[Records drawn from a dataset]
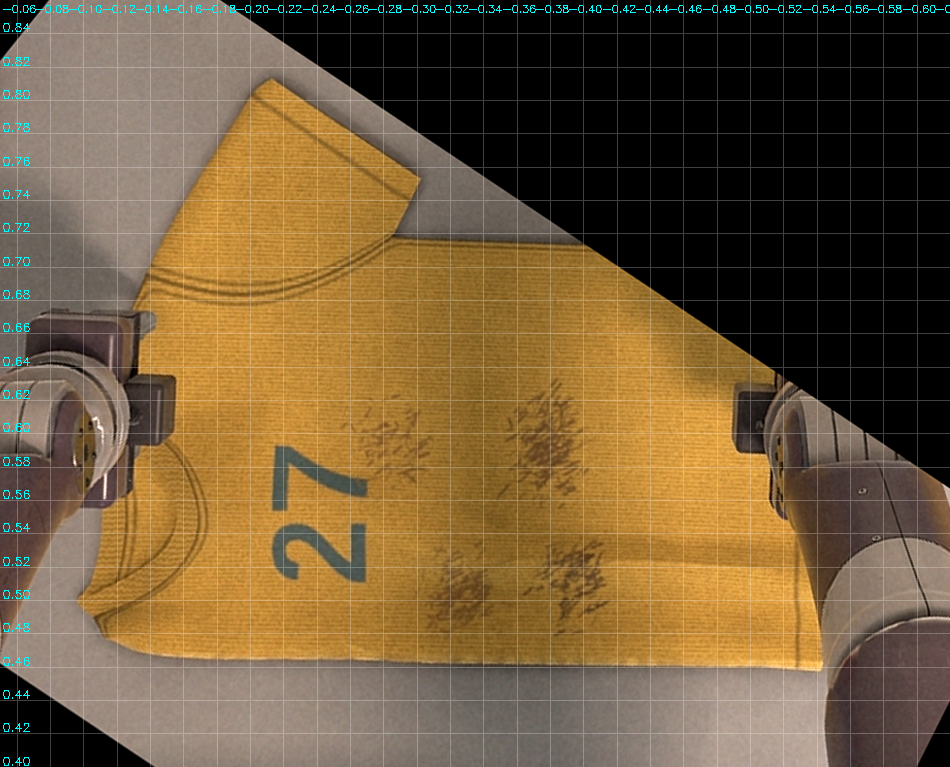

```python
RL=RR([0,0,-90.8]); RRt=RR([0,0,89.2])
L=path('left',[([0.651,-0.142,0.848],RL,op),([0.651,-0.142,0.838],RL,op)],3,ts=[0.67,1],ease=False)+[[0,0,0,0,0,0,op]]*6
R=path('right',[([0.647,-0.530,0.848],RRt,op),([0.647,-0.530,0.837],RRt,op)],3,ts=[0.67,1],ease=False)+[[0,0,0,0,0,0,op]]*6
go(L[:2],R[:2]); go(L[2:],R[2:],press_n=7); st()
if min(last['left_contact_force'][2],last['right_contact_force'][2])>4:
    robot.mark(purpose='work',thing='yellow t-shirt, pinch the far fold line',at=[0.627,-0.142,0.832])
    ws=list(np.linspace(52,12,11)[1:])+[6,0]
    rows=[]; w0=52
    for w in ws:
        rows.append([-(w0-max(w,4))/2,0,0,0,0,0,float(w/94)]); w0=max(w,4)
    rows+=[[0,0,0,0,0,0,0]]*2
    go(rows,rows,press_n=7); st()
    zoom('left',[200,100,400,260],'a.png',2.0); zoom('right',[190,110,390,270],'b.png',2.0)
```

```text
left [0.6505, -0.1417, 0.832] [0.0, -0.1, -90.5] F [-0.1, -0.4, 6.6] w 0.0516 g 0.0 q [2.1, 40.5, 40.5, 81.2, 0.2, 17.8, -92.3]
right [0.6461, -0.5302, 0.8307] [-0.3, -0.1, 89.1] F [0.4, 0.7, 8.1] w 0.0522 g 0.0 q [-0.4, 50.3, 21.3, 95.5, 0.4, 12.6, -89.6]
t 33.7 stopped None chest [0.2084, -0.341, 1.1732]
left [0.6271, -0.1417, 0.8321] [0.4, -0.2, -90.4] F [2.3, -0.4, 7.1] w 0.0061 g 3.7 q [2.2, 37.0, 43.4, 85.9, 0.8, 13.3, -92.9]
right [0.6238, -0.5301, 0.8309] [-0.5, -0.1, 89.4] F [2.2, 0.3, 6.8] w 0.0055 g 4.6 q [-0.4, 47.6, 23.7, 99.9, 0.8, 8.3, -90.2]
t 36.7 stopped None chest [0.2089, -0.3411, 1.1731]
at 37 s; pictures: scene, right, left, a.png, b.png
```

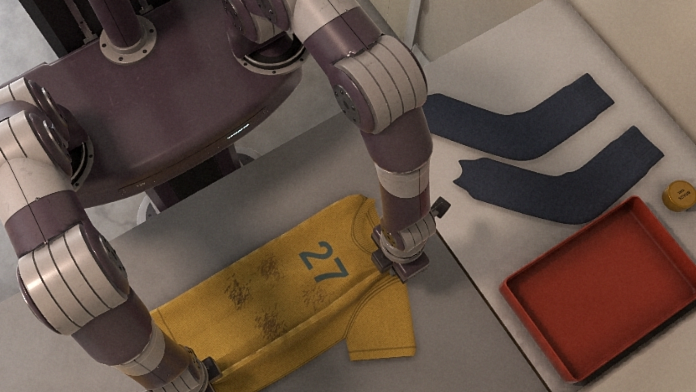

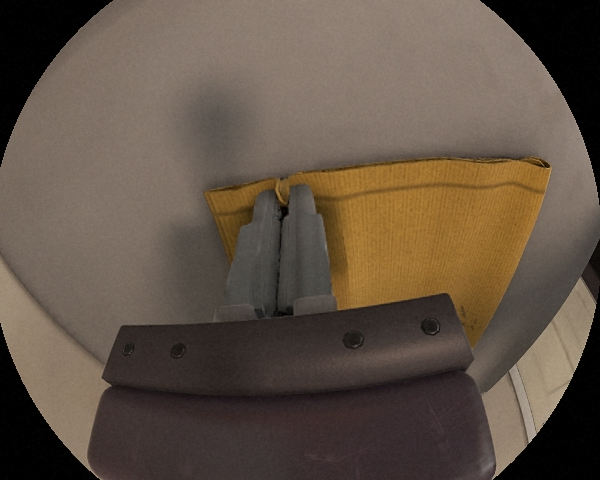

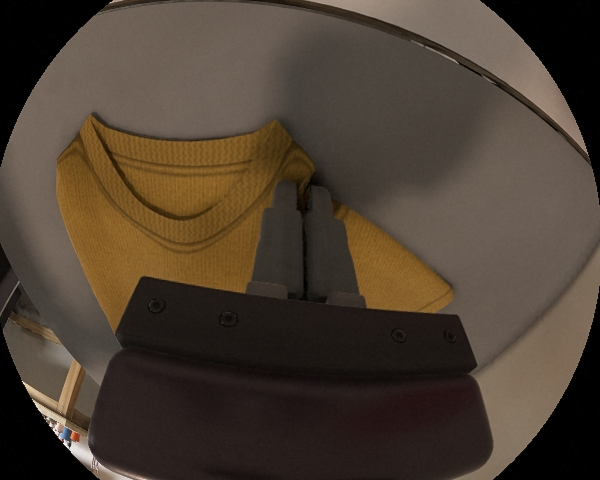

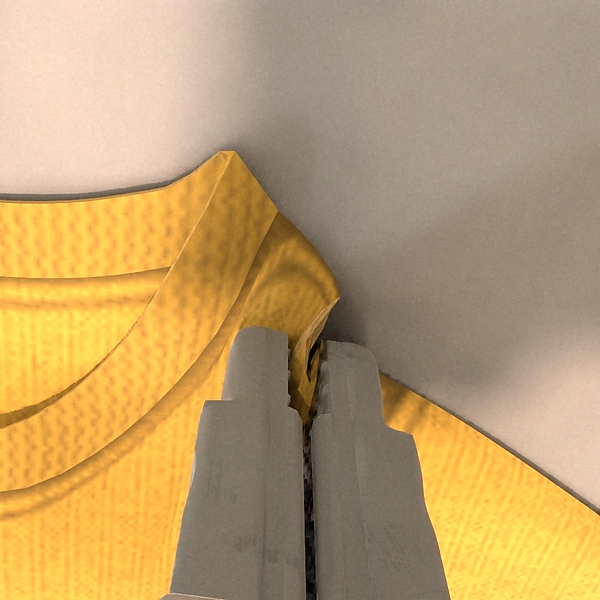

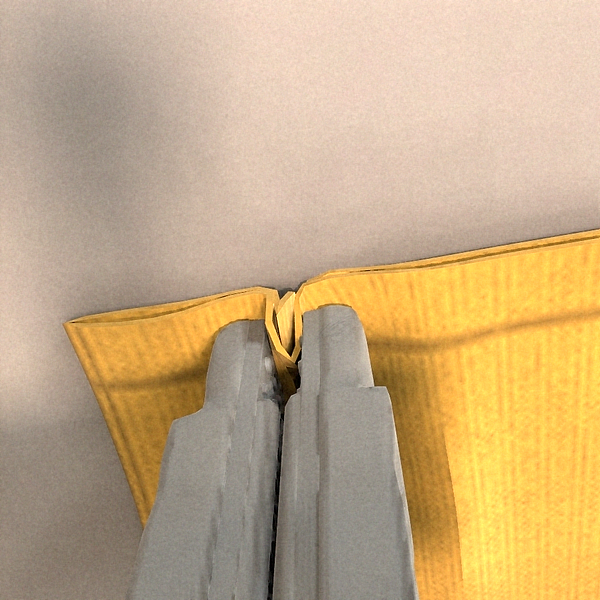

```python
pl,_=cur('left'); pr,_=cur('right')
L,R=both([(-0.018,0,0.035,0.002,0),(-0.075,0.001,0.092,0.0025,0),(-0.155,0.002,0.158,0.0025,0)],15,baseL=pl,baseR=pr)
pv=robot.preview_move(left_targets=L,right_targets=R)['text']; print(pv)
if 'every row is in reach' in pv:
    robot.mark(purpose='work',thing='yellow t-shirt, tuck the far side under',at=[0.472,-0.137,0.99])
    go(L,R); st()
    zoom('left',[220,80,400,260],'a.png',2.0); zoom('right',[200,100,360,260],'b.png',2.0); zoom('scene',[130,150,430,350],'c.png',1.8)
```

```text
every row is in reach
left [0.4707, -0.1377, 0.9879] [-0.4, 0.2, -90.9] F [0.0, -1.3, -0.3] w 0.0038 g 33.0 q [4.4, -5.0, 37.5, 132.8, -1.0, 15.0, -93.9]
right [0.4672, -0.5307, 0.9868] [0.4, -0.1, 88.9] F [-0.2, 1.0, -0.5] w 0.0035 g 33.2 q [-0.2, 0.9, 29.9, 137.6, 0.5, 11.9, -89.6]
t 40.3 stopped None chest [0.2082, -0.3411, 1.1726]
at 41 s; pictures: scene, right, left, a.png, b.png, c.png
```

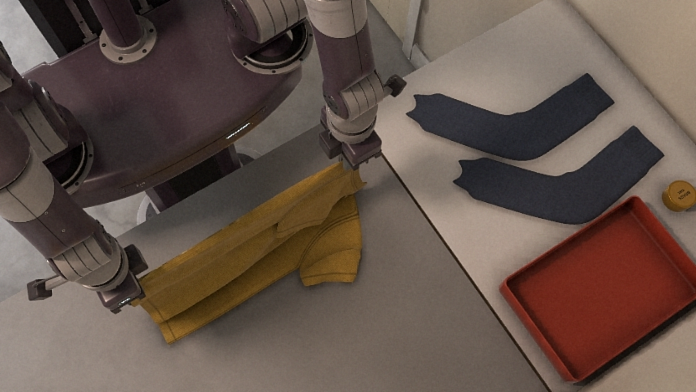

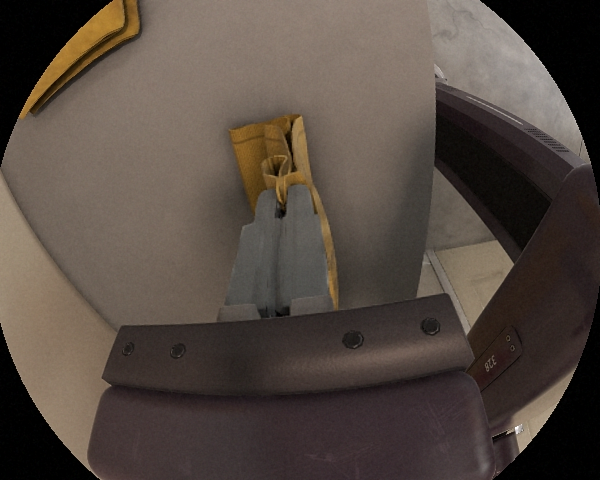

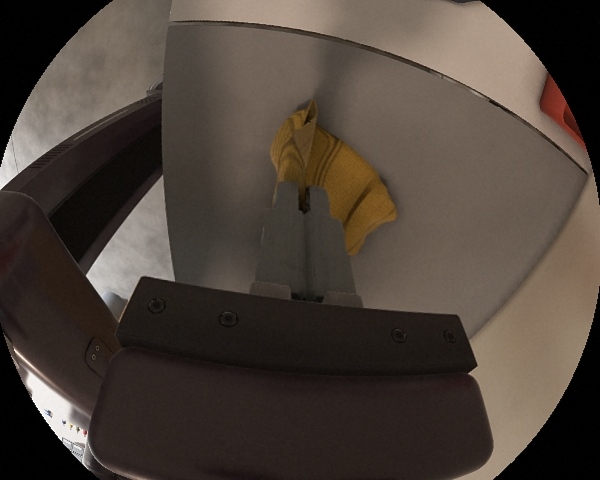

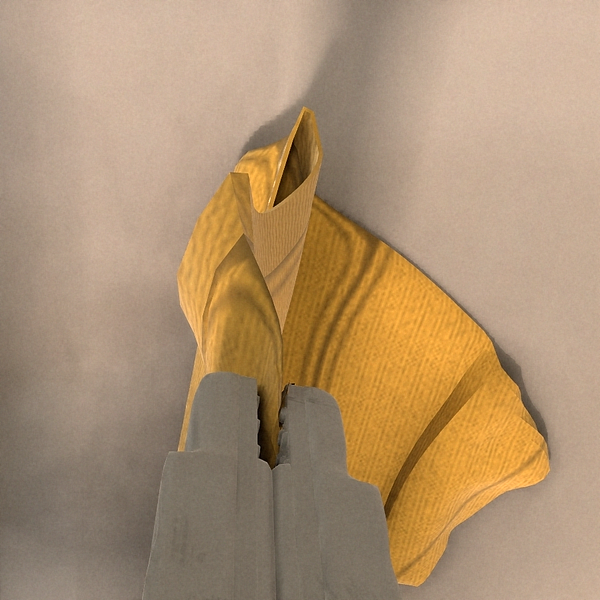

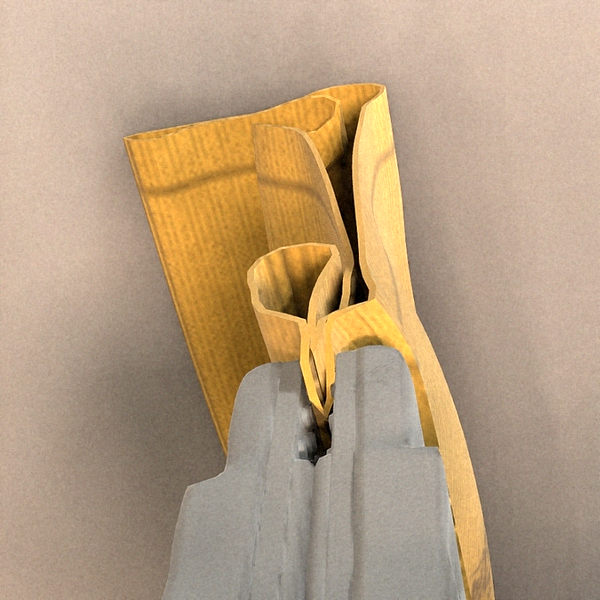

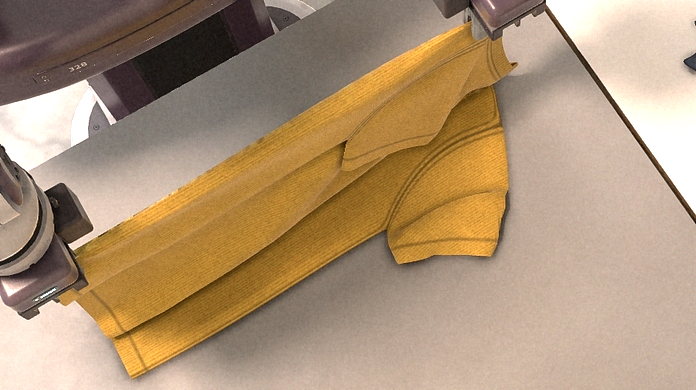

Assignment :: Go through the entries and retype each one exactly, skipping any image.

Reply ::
```python
RL=RR([0,0,-90.8]); RRt=RR([0,0,89.2])
L=path('left',[([0.651,-0.142,0.848],RL,op),([0.651,-0.142,0.838],RL,op)],3,ts=[0.67,1],ease=False)+[[0,0,0,0,0,0,op]]*6
R=path('right',[([0.647,-0.530,0.848],RRt,op),([0.647,-0.530,0.837],RRt,op)],3,ts=[0.67,1],ease=False)+[[0,0,0,0,0,0,op]]*6
go(L[:2],R[:2]); go(L[2:],R[2:],press_n=7); st()
if min(last['left_contact_force'][2],last['right_contact_force'][2])>4:
    robot.mark(purpose='work',thing='yellow t-shirt, pinch the far fold line',at=[0.627,-0.142,0.832])
    ws=list(np.linspace(52,12,11)[1:])+[6,0]
    rows=[]; w0=52
    for w in ws:
        rows.append([-(w0-max(w,4))/2,0,0,0,0,0,float(w/94)]); w0=max(w,4)
    rows+=[[0,0,0,0,0,0,0]]*2
    go(rows,rows,press_n=7); st()
    zoom('left',[200,100,400,260],'a.png',2.0); zoom('right',[190,110,390,270],'b.png',2.0)
```

```text
left [0.6505, -0.1417, 0.832] [0.0, -0.1, -90.5] F [-0.1, -0.4, 6.6] w 0.0516 g 0.0 q [2.1, 40.5, 40.5, 81.2, 0.2, 17.8, -92.3]
right [0.6461, -0.5302, 0.8307] [-0.3, -0.1, 89.1] F [0.4, 0.7, 8.1] w 0.0522 g 0.0 q [-0.4, 50.3, 21.3, 95.5, 0.4, 12.6, -89.6]
t 33.7 stopped None chest [0.2084, -0.341, 1.1732]
left [0.6271, -0.1417, 0.8321] [0.4, -0.2, -90.4] F [2.3, -0.4, 7.1] w 0.0061 g 3.7 q [2.2, 37.0, 43.4, 85.9, 0.8, 13.3, -92.9]
right [0.6238, -0.5301, 0.8309] [-0.5, -0.1, 89.4] F [2.2, 0.3, 6.8] w 0.0055 g 4.6 q [-0.4, 47.6, 23.7, 99.9, 0.8, 8.3, -90.2]
t 36.7 stopped None chest [0.2089, -0.3411, 1.1731]
at 37 s; pictures: scene, right, left, a.png, b.png
```






```python
pl,_=cur('left'); pr,_=cur('right')
L,R=both([(-0.018,0,0.035,0.002,0),(-0.075,0.001,0.092,0.0025,0),(-0.155,0.002,0.158,0.0025,0)],15,baseL=pl,baseR=pr)
pv=robot.preview_move(left_targets=L,right_targets=R)['text']; print(pv)
if 'every row is in reach' in pv:
    robot.mark(purpose='work',thing='yellow t-shirt, tuck the far side under',at=[0.472,-0.137,0.99])
    go(L,R); st()
    zoom('left',[220,80,400,260],'a.png',2.0); zoom('right',[200,100,360,260],'b.png',2.0); zoom('scene',[130,150,430,350],'c.png',1.8)
```

```text
every row is in reach
left [0.4707, -0.1377, 0.9879] [-0.4, 0.2, -90.9] F [0.0, -1.3, -0.3] w 0.0038 g 33.0 q [4.4, -5.0, 37.5, 132.8, -1.0, 15.0, -93.9]
right [0.4672, -0.5307, 0.9868] [0.4, -0.1, 88.9] F [-0.2, 1.0, -0.5] w 0.0035 g 33.2 q [-0.2, 0.9, 29.9, 137.6, 0.5, 11.9, -89.6]
t 40.3 stopped None chest [0.2082, -0.3411, 1.1726]
at 41 s; pictures: scene, right, left, a.png, b.png, c.png
```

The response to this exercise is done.